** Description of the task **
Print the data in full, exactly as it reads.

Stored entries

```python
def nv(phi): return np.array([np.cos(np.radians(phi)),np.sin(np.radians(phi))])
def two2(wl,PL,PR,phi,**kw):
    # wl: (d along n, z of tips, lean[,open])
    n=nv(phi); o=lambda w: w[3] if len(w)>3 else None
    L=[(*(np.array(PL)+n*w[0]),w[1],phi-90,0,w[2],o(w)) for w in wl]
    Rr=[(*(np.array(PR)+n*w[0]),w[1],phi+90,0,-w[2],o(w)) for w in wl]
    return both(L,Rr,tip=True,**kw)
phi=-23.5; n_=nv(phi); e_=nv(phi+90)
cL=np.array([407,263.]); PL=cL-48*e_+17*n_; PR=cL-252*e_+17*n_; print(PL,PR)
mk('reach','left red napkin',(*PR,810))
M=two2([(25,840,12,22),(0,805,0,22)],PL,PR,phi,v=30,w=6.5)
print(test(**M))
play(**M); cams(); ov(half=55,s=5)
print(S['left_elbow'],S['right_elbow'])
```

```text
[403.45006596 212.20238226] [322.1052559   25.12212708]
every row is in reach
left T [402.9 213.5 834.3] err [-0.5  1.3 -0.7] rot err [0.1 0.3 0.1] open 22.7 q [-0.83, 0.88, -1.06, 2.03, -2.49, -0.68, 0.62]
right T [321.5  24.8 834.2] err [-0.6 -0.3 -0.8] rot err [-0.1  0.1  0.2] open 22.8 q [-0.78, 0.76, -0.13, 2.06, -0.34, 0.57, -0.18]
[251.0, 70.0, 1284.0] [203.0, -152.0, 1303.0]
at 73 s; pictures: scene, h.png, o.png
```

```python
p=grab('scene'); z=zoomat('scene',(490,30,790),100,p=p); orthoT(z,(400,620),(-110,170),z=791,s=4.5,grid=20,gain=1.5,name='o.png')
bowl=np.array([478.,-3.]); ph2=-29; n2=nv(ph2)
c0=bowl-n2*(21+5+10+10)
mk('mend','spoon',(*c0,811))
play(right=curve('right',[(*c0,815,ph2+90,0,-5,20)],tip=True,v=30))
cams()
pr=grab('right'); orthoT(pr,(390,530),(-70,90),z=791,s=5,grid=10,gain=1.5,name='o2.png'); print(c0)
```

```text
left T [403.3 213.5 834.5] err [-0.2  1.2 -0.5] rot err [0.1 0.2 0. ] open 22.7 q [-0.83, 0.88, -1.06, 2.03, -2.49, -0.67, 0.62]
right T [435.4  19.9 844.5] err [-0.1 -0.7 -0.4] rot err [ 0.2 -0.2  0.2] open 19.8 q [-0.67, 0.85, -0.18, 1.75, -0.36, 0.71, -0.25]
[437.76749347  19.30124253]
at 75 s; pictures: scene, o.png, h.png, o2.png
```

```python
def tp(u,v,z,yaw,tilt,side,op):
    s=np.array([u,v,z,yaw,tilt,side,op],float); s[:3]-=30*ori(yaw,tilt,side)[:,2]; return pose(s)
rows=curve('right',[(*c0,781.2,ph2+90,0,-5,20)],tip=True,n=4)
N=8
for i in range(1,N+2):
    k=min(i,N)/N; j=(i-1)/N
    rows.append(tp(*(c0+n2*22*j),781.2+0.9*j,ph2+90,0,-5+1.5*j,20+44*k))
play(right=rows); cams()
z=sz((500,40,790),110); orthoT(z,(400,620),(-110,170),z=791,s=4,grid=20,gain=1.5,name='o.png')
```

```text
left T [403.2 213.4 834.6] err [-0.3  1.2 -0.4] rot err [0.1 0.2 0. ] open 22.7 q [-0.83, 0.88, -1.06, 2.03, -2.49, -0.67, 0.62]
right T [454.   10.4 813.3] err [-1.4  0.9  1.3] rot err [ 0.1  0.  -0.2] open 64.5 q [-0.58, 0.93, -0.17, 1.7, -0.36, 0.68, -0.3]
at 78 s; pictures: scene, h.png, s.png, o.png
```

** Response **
```python
def nv(phi): return np.array([np.cos(np.radians(phi)),np.sin(np.radians(phi))])
def two2(wl,PL,PR,phi,**kw):
    # wl: (d along n, z of tips, lean[,open])
    n=nv(phi); o=lambda w: w[3] if len(w)>3 else None
    L=[(*(np.array(PL)+n*w[0]),w[1],phi-90,0,w[2],o(w)) for w in wl]
    Rr=[(*(np.array(PR)+n*w[0]),w[1],phi+90,0,-w[2],o(w)) for w in wl]
    return both(L,Rr,tip=True,**kw)
phi=-23.5; n_=nv(phi); e_=nv(phi+90)
cL=np.array([407,263.]); PL=cL-48*e_+17*n_; PR=cL-252*e_+17*n_; print(PL,PR)
mk('reach','left red napkin',(*PR,810))
M=two2([(25,840,12,22),(0,805,0,22)],PL,PR,phi,v=30,w=6.5)
print(test(**M))
play(**M); cams(); ov(half=55,s=5)
print(S['left_elbow'],S['right_elbow'])
```

```text
[403.45006596 212.20238226] [322.1052559   25.12212708]
every row is in reach
left T [402.9 213.5 834.3] err [-0.5  1.3 -0.7] rot err [0.1 0.3 0.1] open 22.7 q [-0.83, 0.88, -1.06, 2.03, -2.49, -0.68, 0.62]
right T [321.5  24.8 834.2] err [-0.6 -0.3 -0.8] rot err [-0.1  0.1  0.2] open 22.8 q [-0.78, 0.76, -0.13, 2.06, -0.34, 0.57, -0.18]
[251.0, 70.0, 1284.0] [203.0, -152.0, 1303.0]
at 73 s; pictures: scene, h.png, o.png
```

```python
p=grab('scene'); z=zoomat('scene',(490,30,790),100,p=p); orthoT(z,(400,620),(-110,170),z=791,s=4.5,grid=20,gain=1.5,name='o.png')
bowl=np.array([478.,-3.]); ph2=-29; n2=nv(ph2)
c0=bowl-n2*(21+5+10+10)
mk('mend','spoon',(*c0,811))
play(right=curve('right',[(*c0,815,ph2+90,0,-5,20)],tip=True,v=30))
cams()
pr=grab('right'); orthoT(pr,(390,530),(-70,90),z=791,s=5,grid=10,gain=1.5,name='o2.png'); print(c0)
```

```text
left T [403.3 213.5 834.5] err [-0.2  1.2 -0.5] rot err [0.1 0.2 0. ] open 22.7 q [-0.83, 0.88, -1.06, 2.03, -2.49, -0.67, 0.62]
right T [435.4  19.9 844.5] err [-0.1 -0.7 -0.4] rot err [ 0.2 -0.2  0.2] open 19.8 q [-0.67, 0.85, -0.18, 1.75, -0.36, 0.71, -0.25]
[437.76749347  19.30124253]
at 75 s; pictures: scene, o.png, h.png, o2.png
```

```python
def tp(u,v,z,yaw,tilt,side,op):
    s=np.array([u,v,z,yaw,tilt,side,op],float); s[:3]-=30*ori(yaw,tilt,side)[:,2]; return pose(s)
rows=curve('right',[(*c0,781.2,ph2+90,0,-5,20)],tip=True,n=4)
N=8
for i in range(1,N+2):
    k=min(i,N)/N; j=(i-1)/N
    rows.append(tp(*(c0+n2*22*j),781.2+0.9*j,ph2+90,0,-5+1.5*j,20+44*k))
play(right=rows); cams()
z=sz((500,40,790),110); orthoT(z,(400,620),(-110,170),z=791,s=4,grid=20,gain=1.5,name='o.png')
```

```text
left T [403.2 213.4 834.6] err [-0.3  1.2 -0.4] rot err [0.1 0.2 0. ] open 22.7 q [-0.83, 0.88, -1.06, 2.03, -2.49, -0.67, 0.62]
right T [454.   10.4 813.3] err [-1.4  0.9  1.3] rot err [ 0.1  0.  -0.2] open 64.5 q [-0.58, 0.93, -0.17, 1.7, -0.36, 0.68, -0.3]
at 78 s; pictures: scene, h.png, s.png, o.png
```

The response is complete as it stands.